Several estate agencies in London have reported a rush for properties since the market opened back up, particularly for more spacious properties with outdoor space. However, Mansion Global noted this is likely due to pent up demand from 50 days of almost complete real estate shutdown, so it’s hard to tell whether that trend will continue.

There’s a wide world of speculation about the long-lasting changes to real estate caused by the coronavirus, but many industry experts say there will indeed be change.

In May, The New York Times reported that three of New York City’s largest commercial tenants — Barclays, JP Morgan Chase and Morgan Stanley — have hinted that many of their employees likely won’t be returning to the office at the level they were pre-Covid.

Until workers are able to safely return to offices, it’s impossible to tell exactly how much office space will stay vacant post-pandemic. On one hand, businesses could require more space to account for physical distancing; on the other hand, they could embrace remote working permanently, or find some middle ground that brings fewer people into the office on a daily basis.

“It’s tough to say anything to the office market because most people are not back working in their office yet,” says Robert Knakal, chairman of JLL Capital Markets. “There will be changes in the office market and there will likely be changes in the residential market as well in terms of how buildings are maintained, constructed, [and] designed.”

Those who do return to the office may find a reversal of recent design trends that favoured open, airy layouts with desks clustered tightly together. “The space per employee likely to go up would counterbalance the folks who are no longer coming into the office,” Knakal says.

There has been some discussion of using newly vacant office space for residential needs, and while that’s appealing to housing advocates in cities that sorely need more housing, Bill Rudin, CEO of Rudin Management Company, recently told Spectrum News that the conversion process may be too difficult to be practical.

"I don’t know the amount of buildings out there that could be adapted," he said. "It’s very complicated and expensive.
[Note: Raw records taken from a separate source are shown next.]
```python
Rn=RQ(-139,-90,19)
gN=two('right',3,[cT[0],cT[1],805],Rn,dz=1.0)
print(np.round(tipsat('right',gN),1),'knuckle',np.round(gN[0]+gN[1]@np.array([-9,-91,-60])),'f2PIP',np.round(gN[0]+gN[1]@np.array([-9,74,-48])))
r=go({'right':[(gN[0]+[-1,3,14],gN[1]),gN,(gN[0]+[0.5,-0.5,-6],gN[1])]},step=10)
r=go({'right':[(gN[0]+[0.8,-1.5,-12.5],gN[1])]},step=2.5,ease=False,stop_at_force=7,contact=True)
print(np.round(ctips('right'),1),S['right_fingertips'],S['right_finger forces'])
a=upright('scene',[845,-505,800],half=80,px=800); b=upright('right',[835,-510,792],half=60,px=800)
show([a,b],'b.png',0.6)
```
While there’s been tumult in San Francisco’s rental scene, housing developers appear to still be moving forward with their plans, says Dan Sider, director of executive programs at the SF Planning Department.

“Despite the doom and gloom that we all read about daily, our office continues to see interest from the development community – particularly larger, more established developers – in both moving ahead with existing applications and in submitting new applications for large projects,” he says.

How demand for those projects might change and what it might do to improve affordable housing is still unknown, though “demand will recover,” Sider predicts.

Johanna Flashman is a freelance writer based in Oakland, California.